Hatiku rontok. Seakan aku memiliki sebuah salah besar dan dosa tak termaafkan. Mas Bintang, apakah kamu sudah memiliki penggantiku? Berselingkuhkah kau di belakangku, Mas?
Kuangkat kepalaku. Kutahan laju air mata yang kini terasa menggumpal di sudut pelupuk. Lalu, kutatap tajam Mas Bintang selaku pria yang menikahiku dua tahun silam dengan jalan taaruf. Senyumku kini menyeringai tipis di bibir.
“Katakan alasanmu, Mas. Setidaknya agar aku bisa menerima dengan lapang dada,” kataku dingin.

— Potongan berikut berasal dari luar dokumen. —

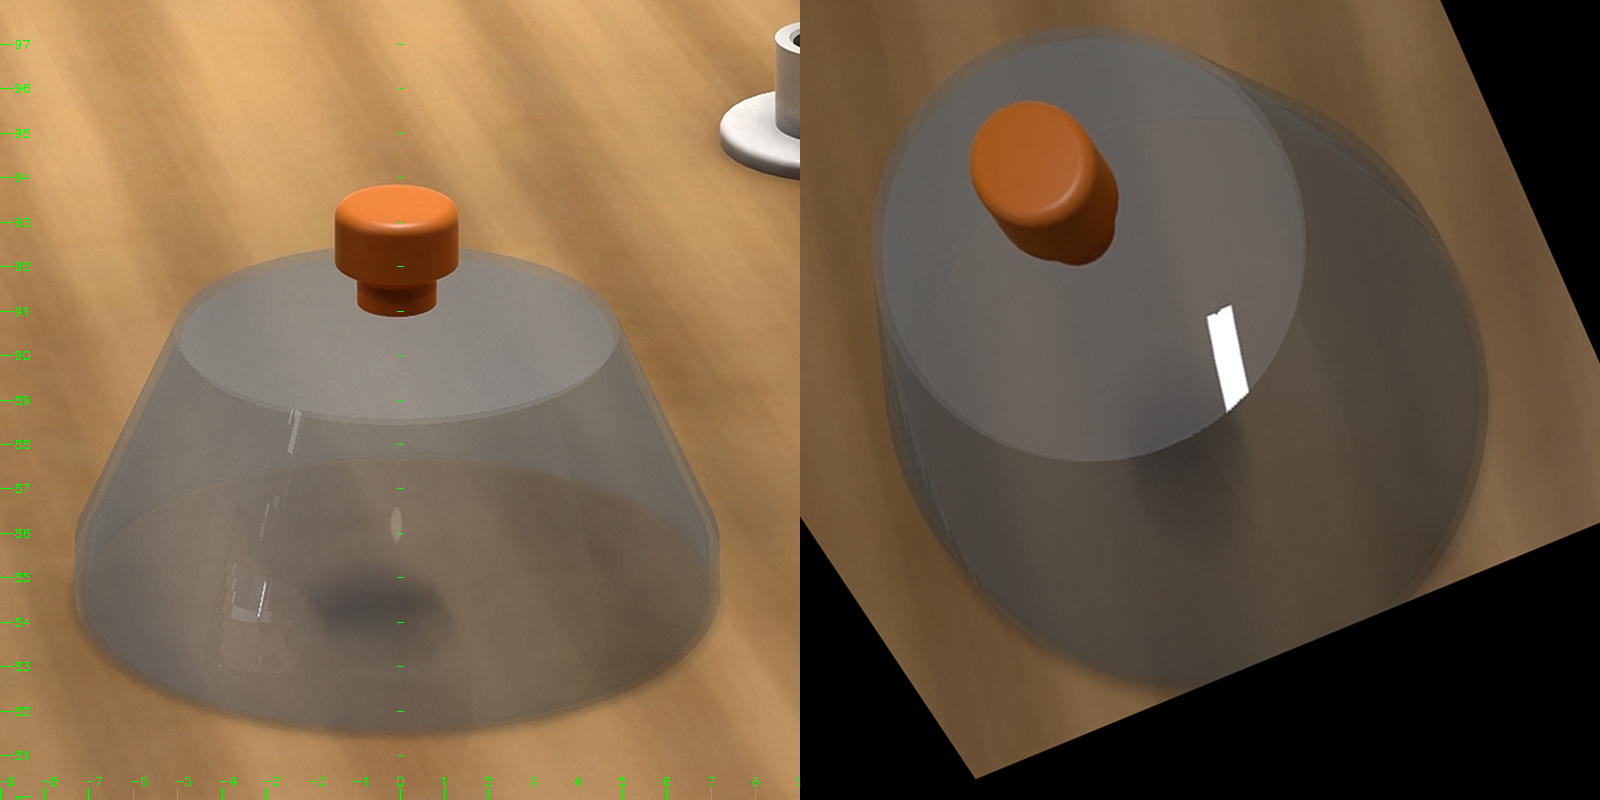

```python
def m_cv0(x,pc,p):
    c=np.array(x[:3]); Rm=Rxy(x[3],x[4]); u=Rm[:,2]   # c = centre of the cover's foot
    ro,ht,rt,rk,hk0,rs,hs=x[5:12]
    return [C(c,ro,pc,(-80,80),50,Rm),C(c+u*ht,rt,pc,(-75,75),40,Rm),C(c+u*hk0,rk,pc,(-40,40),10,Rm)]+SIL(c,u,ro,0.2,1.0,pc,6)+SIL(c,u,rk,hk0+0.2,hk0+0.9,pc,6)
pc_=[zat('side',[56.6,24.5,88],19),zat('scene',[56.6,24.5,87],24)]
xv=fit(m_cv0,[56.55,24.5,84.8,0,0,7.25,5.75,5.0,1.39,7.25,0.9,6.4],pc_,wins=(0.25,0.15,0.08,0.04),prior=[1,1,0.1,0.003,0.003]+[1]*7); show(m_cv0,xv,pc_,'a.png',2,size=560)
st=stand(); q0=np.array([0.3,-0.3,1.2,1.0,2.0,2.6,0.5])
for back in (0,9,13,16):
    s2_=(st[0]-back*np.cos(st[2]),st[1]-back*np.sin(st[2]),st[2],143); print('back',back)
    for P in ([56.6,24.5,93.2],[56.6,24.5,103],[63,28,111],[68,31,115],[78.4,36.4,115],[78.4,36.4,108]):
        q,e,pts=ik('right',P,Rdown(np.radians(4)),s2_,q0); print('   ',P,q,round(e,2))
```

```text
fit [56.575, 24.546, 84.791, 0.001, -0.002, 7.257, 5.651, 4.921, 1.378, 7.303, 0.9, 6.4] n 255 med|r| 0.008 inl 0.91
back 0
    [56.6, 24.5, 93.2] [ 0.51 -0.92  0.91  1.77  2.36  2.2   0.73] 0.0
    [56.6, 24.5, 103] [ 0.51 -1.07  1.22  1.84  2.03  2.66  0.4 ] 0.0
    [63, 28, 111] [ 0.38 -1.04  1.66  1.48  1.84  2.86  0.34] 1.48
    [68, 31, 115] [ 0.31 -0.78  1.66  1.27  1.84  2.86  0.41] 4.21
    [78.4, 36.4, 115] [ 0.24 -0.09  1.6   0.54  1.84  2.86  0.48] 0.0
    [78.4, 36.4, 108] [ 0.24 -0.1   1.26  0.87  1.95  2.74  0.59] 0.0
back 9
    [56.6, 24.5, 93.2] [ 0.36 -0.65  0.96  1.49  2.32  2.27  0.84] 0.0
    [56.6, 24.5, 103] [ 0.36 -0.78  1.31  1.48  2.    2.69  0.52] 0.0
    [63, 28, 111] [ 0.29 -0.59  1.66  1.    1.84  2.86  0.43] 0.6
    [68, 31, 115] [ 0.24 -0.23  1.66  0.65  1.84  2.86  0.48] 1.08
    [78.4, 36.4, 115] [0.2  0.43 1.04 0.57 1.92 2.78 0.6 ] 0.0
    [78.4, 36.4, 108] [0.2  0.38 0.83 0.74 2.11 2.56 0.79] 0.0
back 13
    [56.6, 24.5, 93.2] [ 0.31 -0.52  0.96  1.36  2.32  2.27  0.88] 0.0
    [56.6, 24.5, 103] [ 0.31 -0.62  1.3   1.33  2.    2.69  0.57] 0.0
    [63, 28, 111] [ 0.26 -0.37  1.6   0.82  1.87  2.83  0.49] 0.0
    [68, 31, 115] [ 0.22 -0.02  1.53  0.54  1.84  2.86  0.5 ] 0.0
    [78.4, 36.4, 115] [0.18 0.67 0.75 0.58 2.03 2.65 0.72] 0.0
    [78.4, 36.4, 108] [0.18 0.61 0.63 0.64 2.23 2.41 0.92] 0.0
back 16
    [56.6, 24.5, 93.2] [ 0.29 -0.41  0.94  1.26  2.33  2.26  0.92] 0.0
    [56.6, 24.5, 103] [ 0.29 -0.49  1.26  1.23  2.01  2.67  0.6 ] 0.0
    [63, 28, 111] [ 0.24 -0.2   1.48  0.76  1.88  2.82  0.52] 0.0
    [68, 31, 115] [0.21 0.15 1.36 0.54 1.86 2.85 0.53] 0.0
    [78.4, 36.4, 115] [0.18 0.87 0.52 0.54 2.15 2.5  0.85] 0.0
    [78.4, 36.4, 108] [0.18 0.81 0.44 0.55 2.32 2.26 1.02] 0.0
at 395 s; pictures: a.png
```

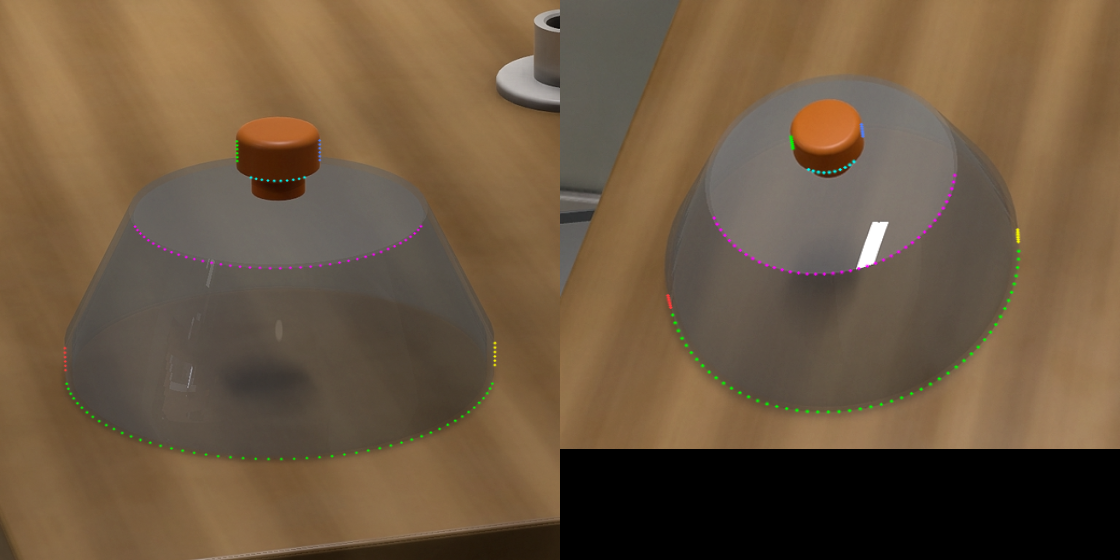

“Laki-laki tidak perlu alasan untuk bercerai. Kalau aku sudah katakan cerai, ya artinya kita pisah!” Mas Bintang membentak. Pria yang sudah rapi dalam balutan seragam kerja itu memukul meja.
Aku tak gentar, tapi aku memilih sabar. Baiklah, Mas. Aku akan keluar dari rumahmu detik ini juga.
“Kamu yang memintaku ke rumah untuk menjadikanku istri, Mas. Kita kenal baik-baik, bahkan tanpa proses pacaran. Aku tahu kamu juga bukan dari sembarang orang, melainkan dari guru agamaku di SMA yang tak lain adalah pamanmu sendiri.”
“Jangan terlalu banyak omong kosong, Lisna. Apa maumu? Cepat katakan. Nggak usah banyak mutar-mutar!” Mas Bintang yang mengenakan kemeja lengan panjang berwarna biru laut dengan tatanan rambut pendek yang rapi berpomade itu menatap sengit. Aku tak sangka, pria yang selalu dielu-elukan oleh seluruh keluarga besarnya ini ternyata menyimpan kepribadian yang sungguh di luar nalar. Dia kasar dan seenaknya. Bahkan perubahan itu terjadi dalam sedetik, secepat membalikan telapak tangan.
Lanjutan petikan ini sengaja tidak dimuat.